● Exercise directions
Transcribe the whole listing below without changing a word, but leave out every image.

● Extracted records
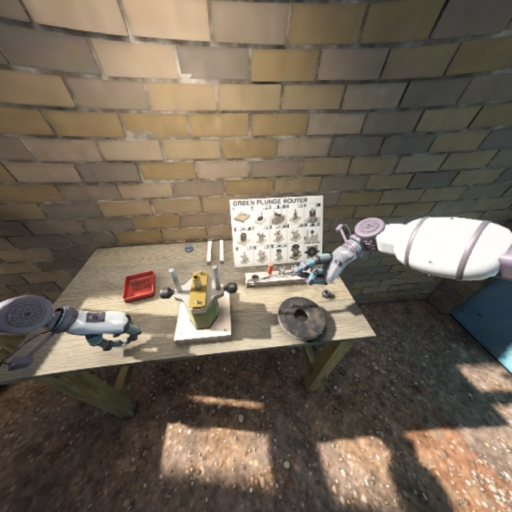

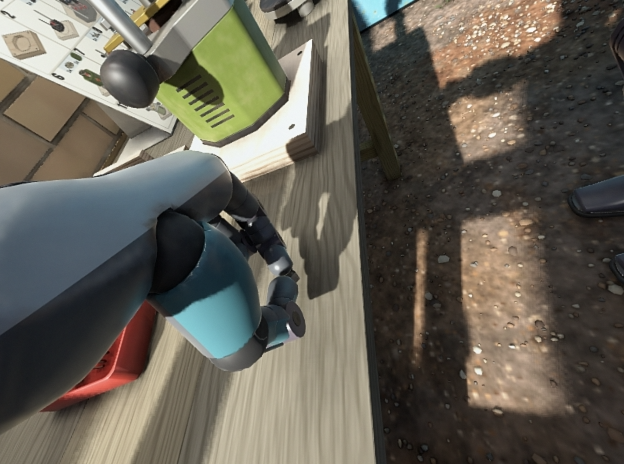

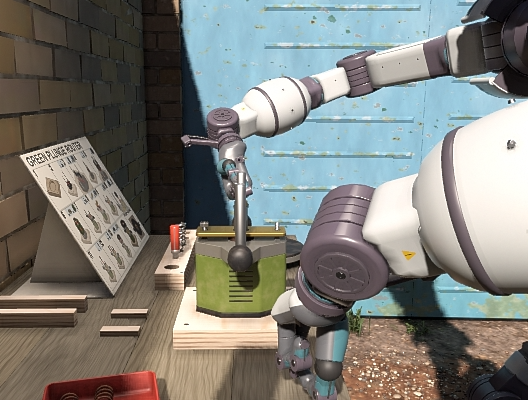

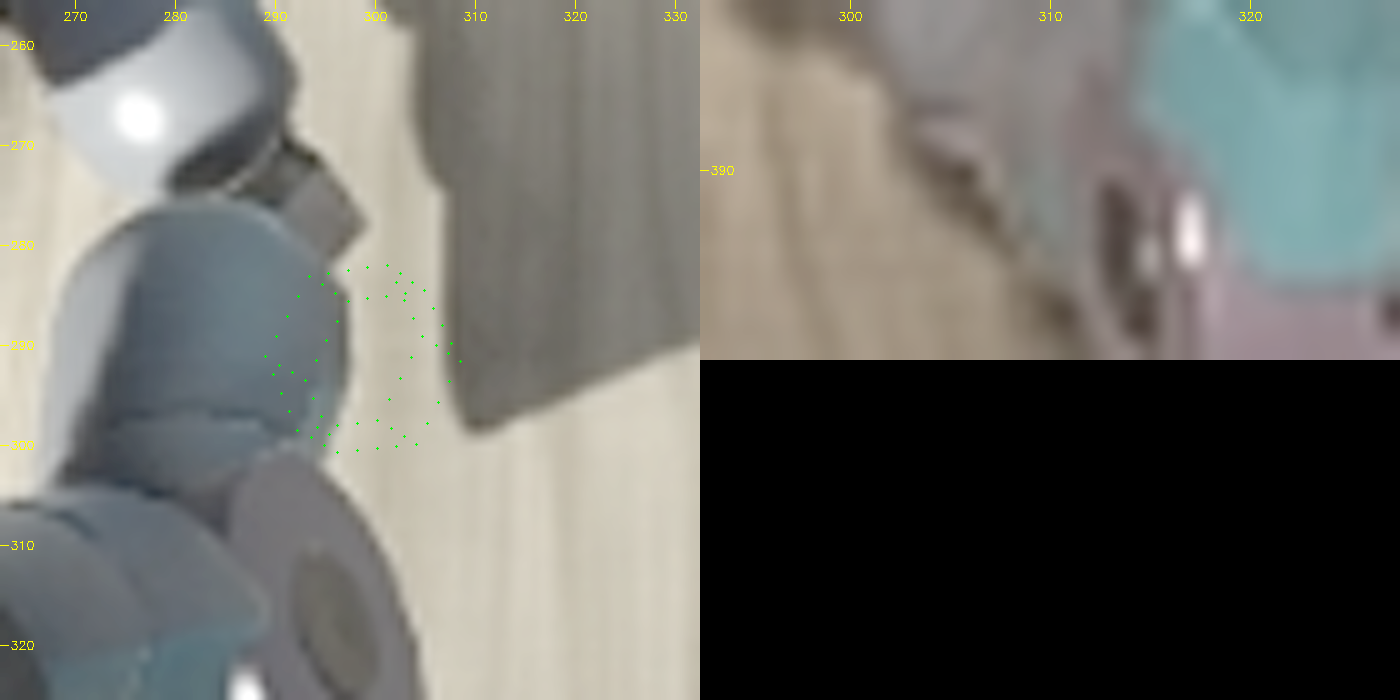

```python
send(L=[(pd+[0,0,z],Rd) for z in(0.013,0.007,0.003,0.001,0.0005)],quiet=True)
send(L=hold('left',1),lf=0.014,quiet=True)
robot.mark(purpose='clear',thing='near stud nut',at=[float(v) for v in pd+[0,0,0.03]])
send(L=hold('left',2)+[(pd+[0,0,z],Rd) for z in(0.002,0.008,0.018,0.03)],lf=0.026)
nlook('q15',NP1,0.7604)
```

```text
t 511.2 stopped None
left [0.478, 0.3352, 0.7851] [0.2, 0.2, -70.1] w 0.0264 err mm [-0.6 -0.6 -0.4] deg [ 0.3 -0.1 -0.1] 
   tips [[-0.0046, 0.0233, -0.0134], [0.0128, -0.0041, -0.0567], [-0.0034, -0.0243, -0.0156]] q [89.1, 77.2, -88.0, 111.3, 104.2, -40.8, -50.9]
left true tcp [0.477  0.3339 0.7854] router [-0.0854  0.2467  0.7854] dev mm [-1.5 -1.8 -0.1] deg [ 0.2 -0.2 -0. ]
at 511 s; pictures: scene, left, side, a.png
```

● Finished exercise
```python
send(L=[(pd+[0,0,z],Rd) for z in(0.013,0.007,0.003,0.001,0.0005)],quiet=True)
send(L=hold('left',1),lf=0.014,quiet=True)
robot.mark(purpose='clear',thing='near stud nut',at=[float(v) for v in pd+[0,0,0.03]])
send(L=hold('left',2)+[(pd+[0,0,z],Rd) for z in(0.002,0.008,0.018,0.03)],lf=0.026)
nlook('q15',NP1,0.7604)
```

```text
t 511.2 stopped None
left [0.478, 0.3352, 0.7851] [0.2, 0.2, -70.1] w 0.0264 err mm [-0.6 -0.6 -0.4] deg [ 0.3 -0.1 -0.1] 
   tips [[-0.0046, 0.0233, -0.0134], [0.0128, -0.0041, -0.0567], [-0.0034, -0.0243, -0.0156]] q [89.1, 77.2, -88.0, 111.3, 104.2, -40.8, -50.9]
left true tcp [0.477  0.3339 0.7854] router [-0.0854  0.2467  0.7854] dev mm [-1.5 -1.8 -0.1] deg [ 0.2 -0.2 -0. ]
at 511 s; pictures: scene, left, side, a.png
```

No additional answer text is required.